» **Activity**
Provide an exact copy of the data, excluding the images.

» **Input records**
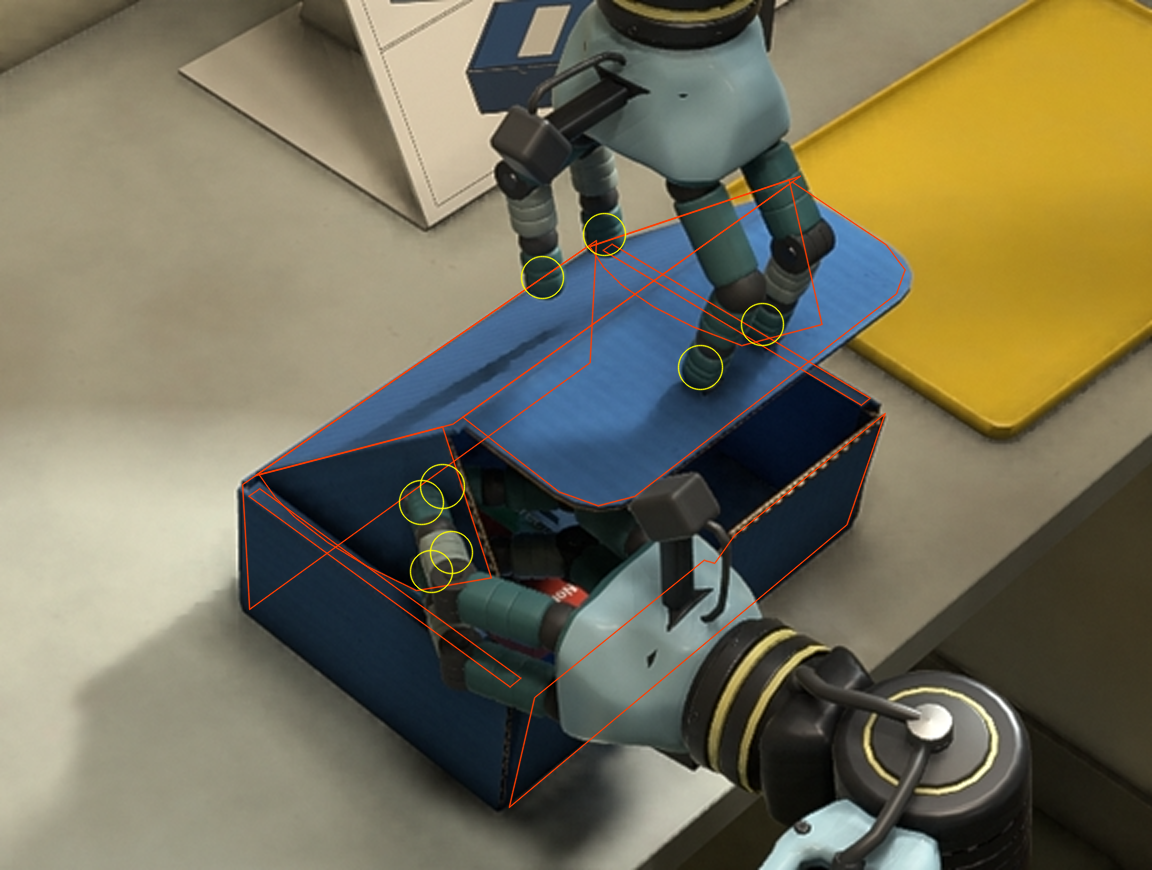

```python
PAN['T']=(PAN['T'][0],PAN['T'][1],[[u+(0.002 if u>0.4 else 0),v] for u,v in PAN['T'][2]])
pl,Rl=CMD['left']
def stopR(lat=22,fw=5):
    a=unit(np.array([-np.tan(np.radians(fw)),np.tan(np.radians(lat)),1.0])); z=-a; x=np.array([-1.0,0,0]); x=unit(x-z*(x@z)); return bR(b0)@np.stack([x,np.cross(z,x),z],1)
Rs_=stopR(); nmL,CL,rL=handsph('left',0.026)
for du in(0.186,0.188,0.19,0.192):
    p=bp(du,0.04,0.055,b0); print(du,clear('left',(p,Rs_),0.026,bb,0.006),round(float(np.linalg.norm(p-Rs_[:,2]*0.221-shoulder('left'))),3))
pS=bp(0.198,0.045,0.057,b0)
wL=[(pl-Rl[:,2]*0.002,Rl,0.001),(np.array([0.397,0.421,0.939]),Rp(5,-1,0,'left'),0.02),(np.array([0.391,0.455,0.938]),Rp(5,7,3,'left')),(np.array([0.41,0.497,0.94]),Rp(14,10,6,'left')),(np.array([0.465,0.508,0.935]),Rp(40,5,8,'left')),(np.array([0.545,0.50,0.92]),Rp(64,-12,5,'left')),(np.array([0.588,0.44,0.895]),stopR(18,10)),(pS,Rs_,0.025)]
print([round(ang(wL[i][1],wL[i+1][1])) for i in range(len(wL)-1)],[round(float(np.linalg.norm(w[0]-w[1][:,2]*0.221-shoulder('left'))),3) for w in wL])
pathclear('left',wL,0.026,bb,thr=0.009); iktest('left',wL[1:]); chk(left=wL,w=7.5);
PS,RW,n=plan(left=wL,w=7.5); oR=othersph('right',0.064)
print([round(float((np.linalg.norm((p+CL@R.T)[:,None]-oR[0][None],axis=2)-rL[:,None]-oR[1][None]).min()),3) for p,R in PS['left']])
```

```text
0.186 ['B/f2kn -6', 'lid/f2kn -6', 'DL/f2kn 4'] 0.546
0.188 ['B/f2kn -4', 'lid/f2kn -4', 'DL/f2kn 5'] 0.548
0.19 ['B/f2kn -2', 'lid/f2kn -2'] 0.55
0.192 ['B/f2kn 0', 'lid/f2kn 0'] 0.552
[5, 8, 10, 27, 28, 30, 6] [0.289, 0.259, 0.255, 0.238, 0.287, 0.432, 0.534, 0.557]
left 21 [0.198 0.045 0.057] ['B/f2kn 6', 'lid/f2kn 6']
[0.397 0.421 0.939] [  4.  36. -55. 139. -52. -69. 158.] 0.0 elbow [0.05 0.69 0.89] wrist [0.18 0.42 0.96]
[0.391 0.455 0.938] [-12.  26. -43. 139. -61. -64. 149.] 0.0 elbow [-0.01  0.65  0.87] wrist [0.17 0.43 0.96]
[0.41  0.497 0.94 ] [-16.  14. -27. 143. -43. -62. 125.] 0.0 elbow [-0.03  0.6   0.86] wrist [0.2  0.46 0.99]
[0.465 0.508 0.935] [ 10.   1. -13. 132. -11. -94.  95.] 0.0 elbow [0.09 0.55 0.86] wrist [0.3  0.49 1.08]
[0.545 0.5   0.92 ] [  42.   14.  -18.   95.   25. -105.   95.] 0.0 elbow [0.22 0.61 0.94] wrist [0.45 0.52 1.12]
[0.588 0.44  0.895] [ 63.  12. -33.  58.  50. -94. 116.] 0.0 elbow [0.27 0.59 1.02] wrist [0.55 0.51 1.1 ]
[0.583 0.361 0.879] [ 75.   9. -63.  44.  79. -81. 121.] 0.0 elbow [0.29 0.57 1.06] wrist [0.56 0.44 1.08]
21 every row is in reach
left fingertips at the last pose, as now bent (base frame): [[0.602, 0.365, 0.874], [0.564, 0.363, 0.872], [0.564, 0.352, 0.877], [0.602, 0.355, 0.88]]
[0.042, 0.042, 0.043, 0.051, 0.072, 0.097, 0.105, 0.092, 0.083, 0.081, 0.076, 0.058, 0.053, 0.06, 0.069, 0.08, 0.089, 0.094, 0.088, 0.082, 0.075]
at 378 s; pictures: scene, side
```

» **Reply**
```python
PAN['T']=(PAN['T'][0],PAN['T'][1],[[u+(0.002 if u>0.4 else 0),v] for u,v in PAN['T'][2]])
pl,Rl=CMD['left']
def stopR(lat=22,fw=5):
    a=unit(np.array([-np.tan(np.radians(fw)),np.tan(np.radians(lat)),1.0])); z=-a; x=np.array([-1.0,0,0]); x=unit(x-z*(x@z)); return bR(b0)@np.stack([x,np.cross(z,x),z],1)
Rs_=stopR(); nmL,CL,rL=handsph('left',0.026)
for du in(0.186,0.188,0.19,0.192):
    p=bp(du,0.04,0.055,b0); print(du,clear('left',(p,Rs_),0.026,bb,0.006),round(float(np.linalg.norm(p-Rs_[:,2]*0.221-shoulder('left'))),3))
pS=bp(0.198,0.045,0.057,b0)
wL=[(pl-Rl[:,2]*0.002,Rl,0.001),(np.array([0.397,0.421,0.939]),Rp(5,-1,0,'left'),0.02),(np.array([0.391,0.455,0.938]),Rp(5,7,3,'left')),(np.array([0.41,0.497,0.94]),Rp(14,10,6,'left')),(np.array([0.465,0.508,0.935]),Rp(40,5,8,'left')),(np.array([0.545,0.50,0.92]),Rp(64,-12,5,'left')),(np.array([0.588,0.44,0.895]),stopR(18,10)),(pS,Rs_,0.025)]
print([round(ang(wL[i][1],wL[i+1][1])) for i in range(len(wL)-1)],[round(float(np.linalg.norm(w[0]-w[1][:,2]*0.221-shoulder('left'))),3) for w in wL])
pathclear('left',wL,0.026,bb,thr=0.009); iktest('left',wL[1:]); chk(left=wL,w=7.5);
PS,RW,n=plan(left=wL,w=7.5); oR=othersph('right',0.064)
print([round(float((np.linalg.norm((p+CL@R.T)[:,None]-oR[0][None],axis=2)-rL[:,None]-oR[1][None]).min()),3) for p,R in PS['left']])
```

```text
0.186 ['B/f2kn -6', 'lid/f2kn -6', 'DL/f2kn 4'] 0.546
0.188 ['B/f2kn -4', 'lid/f2kn -4', 'DL/f2kn 5'] 0.548
0.19 ['B/f2kn -2', 'lid/f2kn -2'] 0.55
0.192 ['B/f2kn 0', 'lid/f2kn 0'] 0.552
[5, 8, 10, 27, 28, 30, 6] [0.289, 0.259, 0.255, 0.238, 0.287, 0.432, 0.534, 0.557]
left 21 [0.198 0.045 0.057] ['B/f2kn 6', 'lid/f2kn 6']
[0.397 0.421 0.939] [  4.  36. -55. 139. -52. -69. 158.] 0.0 elbow [0.05 0.69 0.89] wrist [0.18 0.42 0.96]
[0.391 0.455 0.938] [-12.  26. -43. 139. -61. -64. 149.] 0.0 elbow [-0.01  0.65  0.87] wrist [0.17 0.43 0.96]
[0.41  0.497 0.94 ] [-16.  14. -27. 143. -43. -62. 125.] 0.0 elbow [-0.03  0.6   0.86] wrist [0.2  0.46 0.99]
[0.465 0.508 0.935] [ 10.   1. -13. 132. -11. -94.  95.] 0.0 elbow [0.09 0.55 0.86] wrist [0.3  0.49 1.08]
[0.545 0.5   0.92 ] [  42.   14.  -18.   95.   25. -105.   95.] 0.0 elbow [0.22 0.61 0.94] wrist [0.45 0.52 1.12]
[0.588 0.44  0.895] [ 63.  12. -33.  58.  50. -94. 116.] 0.0 elbow [0.27 0.59 1.02] wrist [0.55 0.51 1.1 ]
[0.583 0.361 0.879] [ 75.   9. -63.  44.  79. -81. 121.] 0.0 elbow [0.29 0.57 1.06] wrist [0.56 0.44 1.08]
21 every row is in reach
left fingertips at the last pose, as now bent (base frame): [[0.602, 0.365, 0.874], [0.564, 0.363, 0.872], [0.564, 0.352, 0.877], [0.602, 0.355, 0.88]]
[0.042, 0.042, 0.043, 0.051, 0.072, 0.097, 0.105, 0.092, 0.083, 0.081, 0.076, 0.058, 0.053, 0.06, 0.069, 0.08, 0.089, 0.094, 0.088, 0.082, 0.075]
at 378 s; pictures: scene, side
```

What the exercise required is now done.